Feddern Vivian, Cunha Junior Anildo, De Prá Marina C, Busi da Silva Marcio L, Nicoloso Rodrigo da S, Higarashi Martha M, Coldebella Arlei, de Abreu Paulo G
a Embrapa Suinos e Aves , Concórdia , SC , Brazil.
b Universidade Federal de Santa Catarina , Florianópolis , SC , Brazil.
J Air Waste Manag Assoc. 2017 Jul;67(7):754-762. doi: 10.1080/10962247.2017.1279695. Epub 2017 Jan 12.

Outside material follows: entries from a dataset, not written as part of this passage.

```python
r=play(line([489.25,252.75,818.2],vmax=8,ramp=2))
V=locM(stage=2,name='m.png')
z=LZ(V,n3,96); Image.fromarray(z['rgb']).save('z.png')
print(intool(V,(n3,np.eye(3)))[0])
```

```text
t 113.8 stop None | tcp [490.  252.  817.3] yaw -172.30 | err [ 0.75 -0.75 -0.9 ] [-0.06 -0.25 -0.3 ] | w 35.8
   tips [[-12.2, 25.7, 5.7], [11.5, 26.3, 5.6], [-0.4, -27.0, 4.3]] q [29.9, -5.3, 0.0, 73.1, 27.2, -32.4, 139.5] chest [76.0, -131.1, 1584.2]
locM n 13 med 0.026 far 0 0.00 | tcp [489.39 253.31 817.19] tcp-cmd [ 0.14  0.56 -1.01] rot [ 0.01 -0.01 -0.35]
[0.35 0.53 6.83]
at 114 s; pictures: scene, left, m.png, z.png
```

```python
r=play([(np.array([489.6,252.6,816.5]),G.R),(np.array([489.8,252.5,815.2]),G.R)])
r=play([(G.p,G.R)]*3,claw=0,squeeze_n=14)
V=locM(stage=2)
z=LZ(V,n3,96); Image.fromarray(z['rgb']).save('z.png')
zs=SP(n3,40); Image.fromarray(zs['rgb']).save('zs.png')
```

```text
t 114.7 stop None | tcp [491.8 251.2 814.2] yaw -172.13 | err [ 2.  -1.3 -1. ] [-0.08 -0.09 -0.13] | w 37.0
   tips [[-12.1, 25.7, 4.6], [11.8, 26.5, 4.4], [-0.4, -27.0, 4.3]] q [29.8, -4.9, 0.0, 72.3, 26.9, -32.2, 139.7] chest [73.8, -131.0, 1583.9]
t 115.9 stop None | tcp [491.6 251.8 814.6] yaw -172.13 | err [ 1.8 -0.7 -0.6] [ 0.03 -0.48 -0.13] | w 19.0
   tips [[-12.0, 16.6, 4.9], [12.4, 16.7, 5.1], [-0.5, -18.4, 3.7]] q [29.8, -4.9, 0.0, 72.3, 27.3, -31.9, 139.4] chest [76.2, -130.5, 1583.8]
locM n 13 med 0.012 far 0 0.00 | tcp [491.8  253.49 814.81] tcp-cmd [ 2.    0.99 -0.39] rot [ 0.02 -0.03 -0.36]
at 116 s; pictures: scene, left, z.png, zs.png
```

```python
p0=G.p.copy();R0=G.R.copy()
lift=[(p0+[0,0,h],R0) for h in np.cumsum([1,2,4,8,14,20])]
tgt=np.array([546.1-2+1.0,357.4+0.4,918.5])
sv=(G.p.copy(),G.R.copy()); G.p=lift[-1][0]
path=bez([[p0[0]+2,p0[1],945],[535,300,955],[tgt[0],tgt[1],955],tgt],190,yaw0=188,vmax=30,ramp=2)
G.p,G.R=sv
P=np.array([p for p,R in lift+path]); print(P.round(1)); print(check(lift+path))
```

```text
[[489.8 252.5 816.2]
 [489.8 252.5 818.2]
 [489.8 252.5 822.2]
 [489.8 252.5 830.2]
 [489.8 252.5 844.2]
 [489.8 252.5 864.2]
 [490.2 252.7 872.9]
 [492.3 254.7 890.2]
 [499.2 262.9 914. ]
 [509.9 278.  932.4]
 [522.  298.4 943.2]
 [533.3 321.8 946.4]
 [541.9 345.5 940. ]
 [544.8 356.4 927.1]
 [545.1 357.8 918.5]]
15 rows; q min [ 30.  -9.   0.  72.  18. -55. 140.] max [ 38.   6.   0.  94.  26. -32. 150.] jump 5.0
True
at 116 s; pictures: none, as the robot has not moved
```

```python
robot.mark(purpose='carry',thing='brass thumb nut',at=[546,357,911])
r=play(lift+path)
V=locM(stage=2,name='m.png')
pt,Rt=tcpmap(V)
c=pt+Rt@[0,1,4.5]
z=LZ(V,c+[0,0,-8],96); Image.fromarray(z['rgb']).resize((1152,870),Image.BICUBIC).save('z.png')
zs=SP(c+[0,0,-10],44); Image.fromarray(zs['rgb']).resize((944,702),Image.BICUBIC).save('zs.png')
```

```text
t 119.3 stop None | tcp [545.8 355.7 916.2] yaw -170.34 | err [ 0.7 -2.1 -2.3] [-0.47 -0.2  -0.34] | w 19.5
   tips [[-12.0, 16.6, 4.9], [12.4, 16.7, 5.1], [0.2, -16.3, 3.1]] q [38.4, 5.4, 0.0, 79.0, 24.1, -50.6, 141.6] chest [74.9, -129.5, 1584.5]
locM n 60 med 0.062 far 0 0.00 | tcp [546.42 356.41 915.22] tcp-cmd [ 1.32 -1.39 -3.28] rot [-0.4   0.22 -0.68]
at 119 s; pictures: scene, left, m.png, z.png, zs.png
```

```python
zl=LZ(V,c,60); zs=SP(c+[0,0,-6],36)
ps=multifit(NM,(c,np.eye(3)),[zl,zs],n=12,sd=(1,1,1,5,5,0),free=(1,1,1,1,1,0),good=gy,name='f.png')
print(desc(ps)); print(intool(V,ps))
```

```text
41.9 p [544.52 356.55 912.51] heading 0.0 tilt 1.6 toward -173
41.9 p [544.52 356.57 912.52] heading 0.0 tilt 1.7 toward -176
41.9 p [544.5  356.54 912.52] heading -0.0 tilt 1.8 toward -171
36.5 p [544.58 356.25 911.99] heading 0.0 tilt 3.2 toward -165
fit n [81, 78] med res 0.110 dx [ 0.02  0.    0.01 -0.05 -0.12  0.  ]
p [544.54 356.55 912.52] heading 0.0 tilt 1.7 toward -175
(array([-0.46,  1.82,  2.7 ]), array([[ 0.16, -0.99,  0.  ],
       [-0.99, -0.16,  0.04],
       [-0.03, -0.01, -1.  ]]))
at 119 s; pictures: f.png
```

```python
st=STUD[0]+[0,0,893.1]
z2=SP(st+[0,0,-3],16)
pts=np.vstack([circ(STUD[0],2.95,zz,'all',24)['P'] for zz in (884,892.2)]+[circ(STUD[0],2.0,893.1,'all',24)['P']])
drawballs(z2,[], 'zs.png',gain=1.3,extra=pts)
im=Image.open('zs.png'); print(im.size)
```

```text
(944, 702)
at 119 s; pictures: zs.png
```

The effects of two alternative sources of animal fat-derived biodiesel feedstock on CO, CO, NO tailpipe emissions as well as fuel consumption were investigated. Biodiesel blends were produced from chicken and swine fat waste (FW-1) or floating fat (FW-2) collected from slaughterhouse wastewater treatment processes. Tests were conducted in an unmodified stationary diesel engine operating under idling conditions in attempt to simulate slow traffic in urban areas. Significant reductions in CO (up to 47% for B100; FW-2) and NO (up to 20% for B5; FW-2 or B100; FW-1) were attained when using biodiesel fuels at the expense of 5% increase in fuel consumption. Principal component analysis (PCA) was performed to elucidate possible associations among gas (CO, CO, and NO) emissions, cetane number and iodine index with different sources of feedstock typically employed in the biodiesel industry. NO, cetane number and iodine index were inversely proportional to CO and biodiesel concentration. High NO emissions were reported from high iodine index biodiesel derived especially from forestry, fishery and some agriculture feedstocks, while the biodiesel derived from animal sources consistently presented lower iodine index mitigating NO emissions. The obtained results point out the applicability of biodiesel fuels derived from fat-rich residues originated from animal production on mitigation of greenhouse gas emissions. The information may encourage practitioners from biodiesel industry whilst contributing towards development of sustainable animal production.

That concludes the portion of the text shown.